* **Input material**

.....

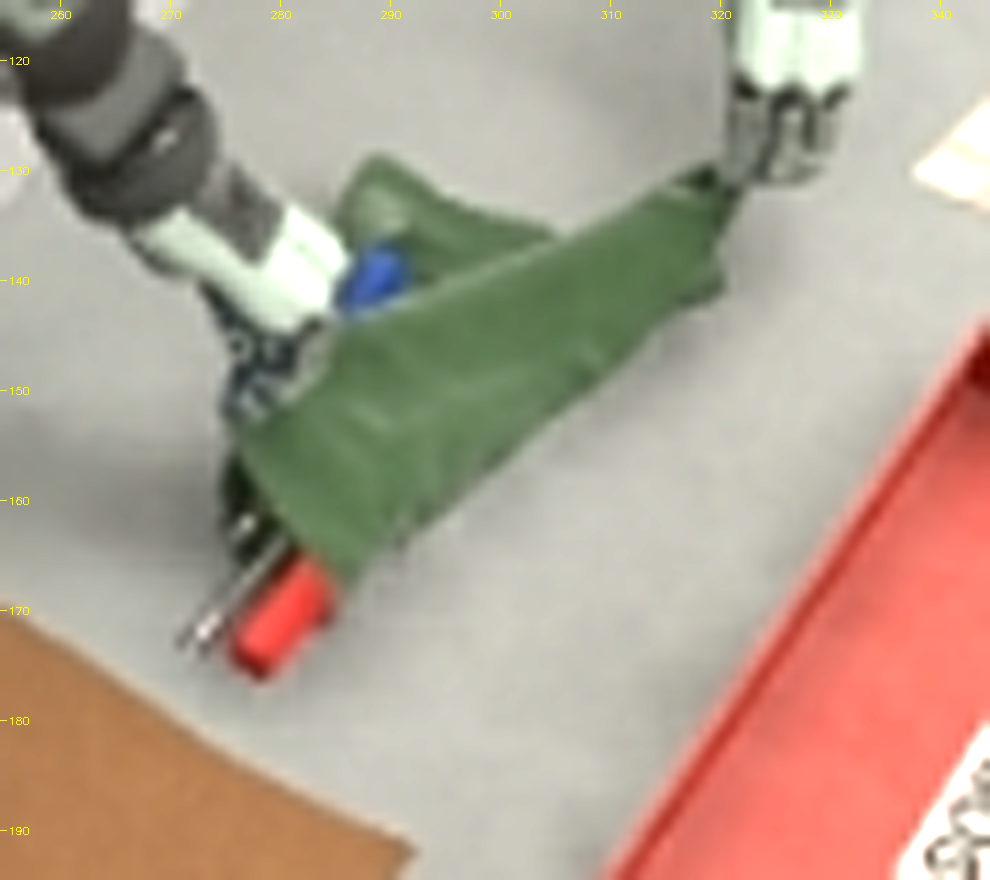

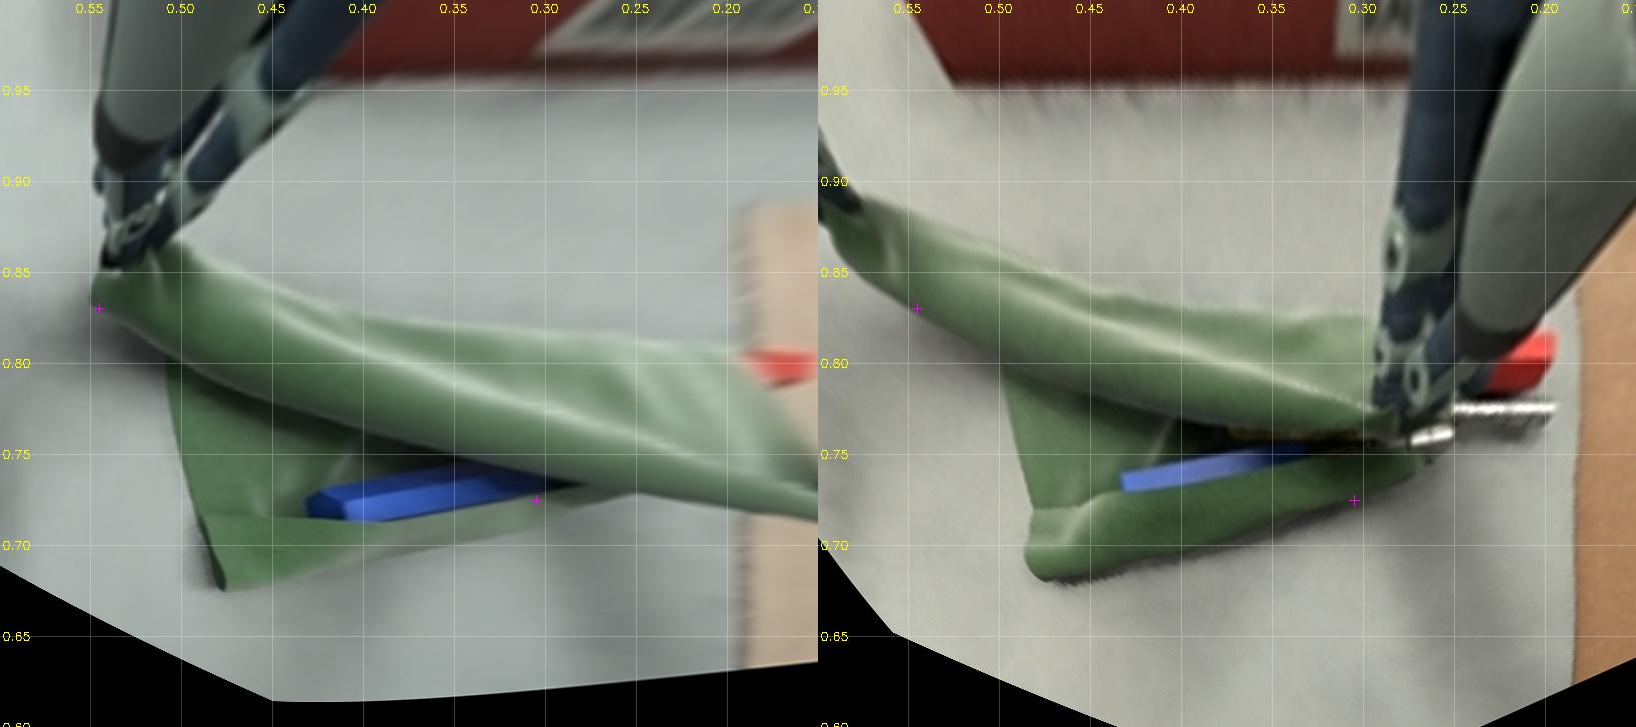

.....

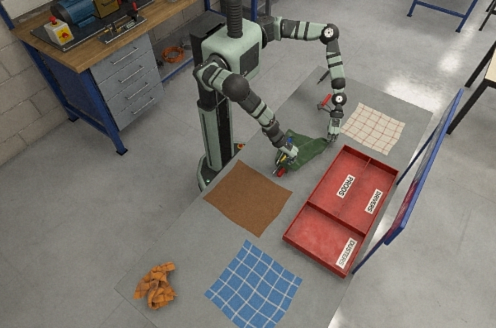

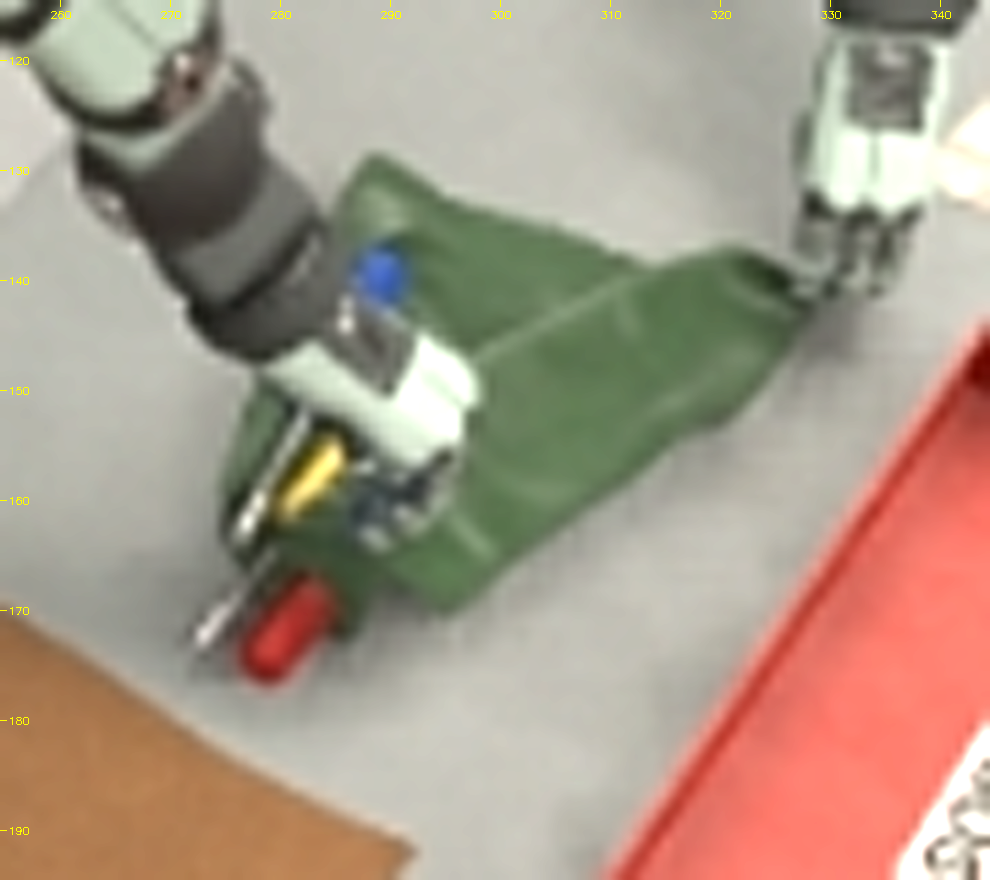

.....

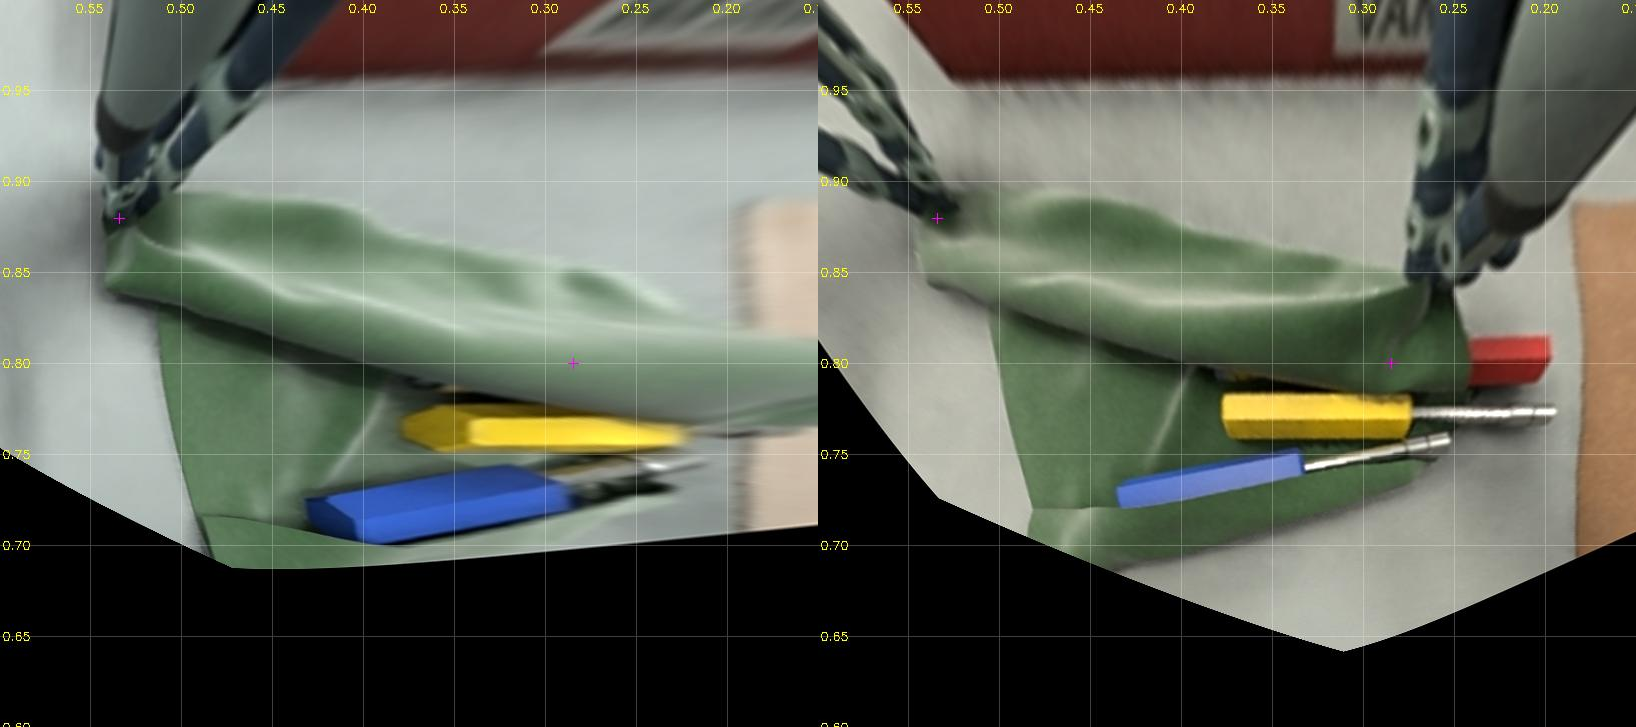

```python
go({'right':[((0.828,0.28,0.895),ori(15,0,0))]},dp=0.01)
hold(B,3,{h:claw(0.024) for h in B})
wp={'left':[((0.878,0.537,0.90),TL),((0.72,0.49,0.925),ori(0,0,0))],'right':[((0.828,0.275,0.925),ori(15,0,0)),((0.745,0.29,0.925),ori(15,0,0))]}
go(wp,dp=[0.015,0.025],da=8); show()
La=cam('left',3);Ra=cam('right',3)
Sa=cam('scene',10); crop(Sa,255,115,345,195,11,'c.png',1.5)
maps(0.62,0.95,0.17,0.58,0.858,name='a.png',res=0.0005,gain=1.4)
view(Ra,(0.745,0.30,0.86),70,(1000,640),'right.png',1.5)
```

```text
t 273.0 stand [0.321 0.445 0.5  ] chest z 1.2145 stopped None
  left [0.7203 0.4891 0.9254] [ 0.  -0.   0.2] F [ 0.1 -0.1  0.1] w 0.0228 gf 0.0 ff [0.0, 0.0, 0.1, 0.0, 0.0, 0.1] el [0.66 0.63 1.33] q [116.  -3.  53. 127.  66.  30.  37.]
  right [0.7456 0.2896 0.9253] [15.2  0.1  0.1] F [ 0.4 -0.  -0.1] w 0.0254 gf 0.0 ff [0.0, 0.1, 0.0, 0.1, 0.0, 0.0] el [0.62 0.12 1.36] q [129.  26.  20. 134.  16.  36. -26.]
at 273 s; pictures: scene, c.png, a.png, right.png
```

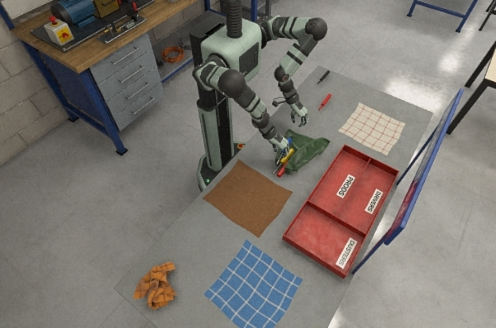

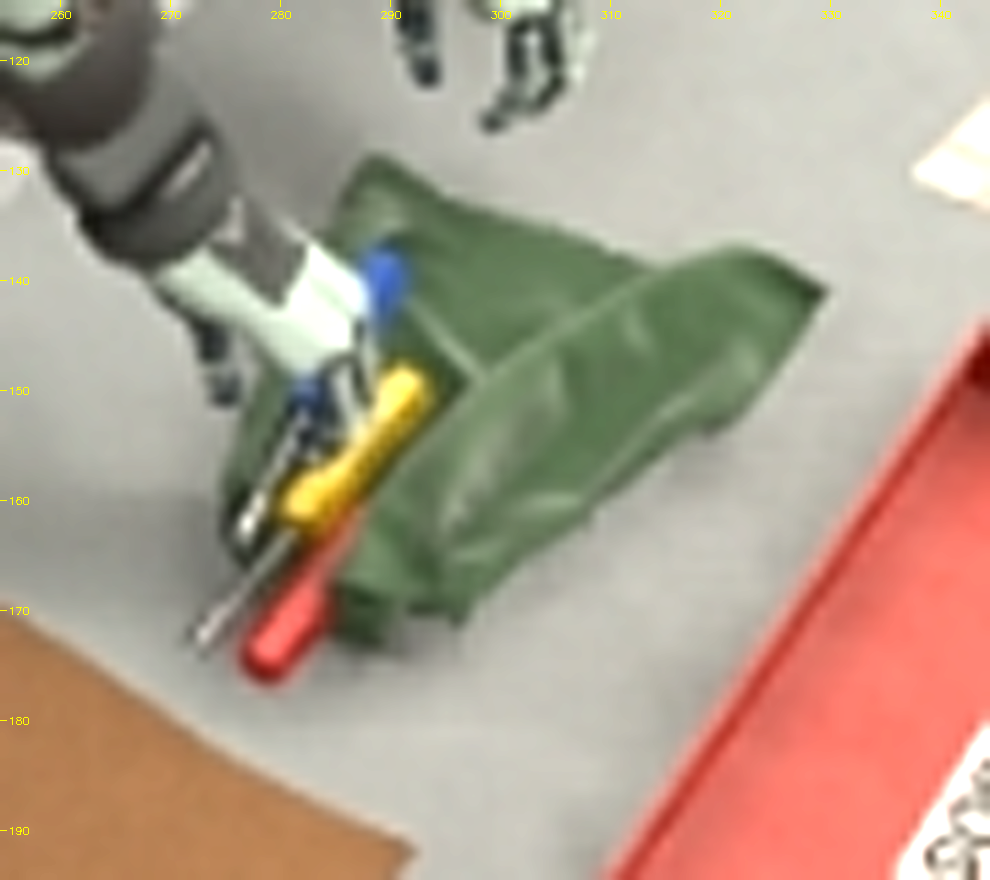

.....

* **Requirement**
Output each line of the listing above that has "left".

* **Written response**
wp={'left':[((0.878,0.537,0.90),TL),((0.72,0.49,0.925),ori(0,0,0))],'right':[((0.828,0.275,0.925),ori(15,0,0)),((0.745,0.29,0.925),ori(15,0,0))]}
La=cam('left',3);Ra=cam('right',3)
  left [0.7203 0.4891 0.9254] [ 0.  -0.   0.2] F [ 0.1 -0.1  0.1] w 0.0228 gf 0.0 ff [0.0, 0.0, 0.1, 0.0, 0.0, 0.1] el [0.66 0.63 1.33] q [116.  -3.  53. 127.  66.  30.  37.]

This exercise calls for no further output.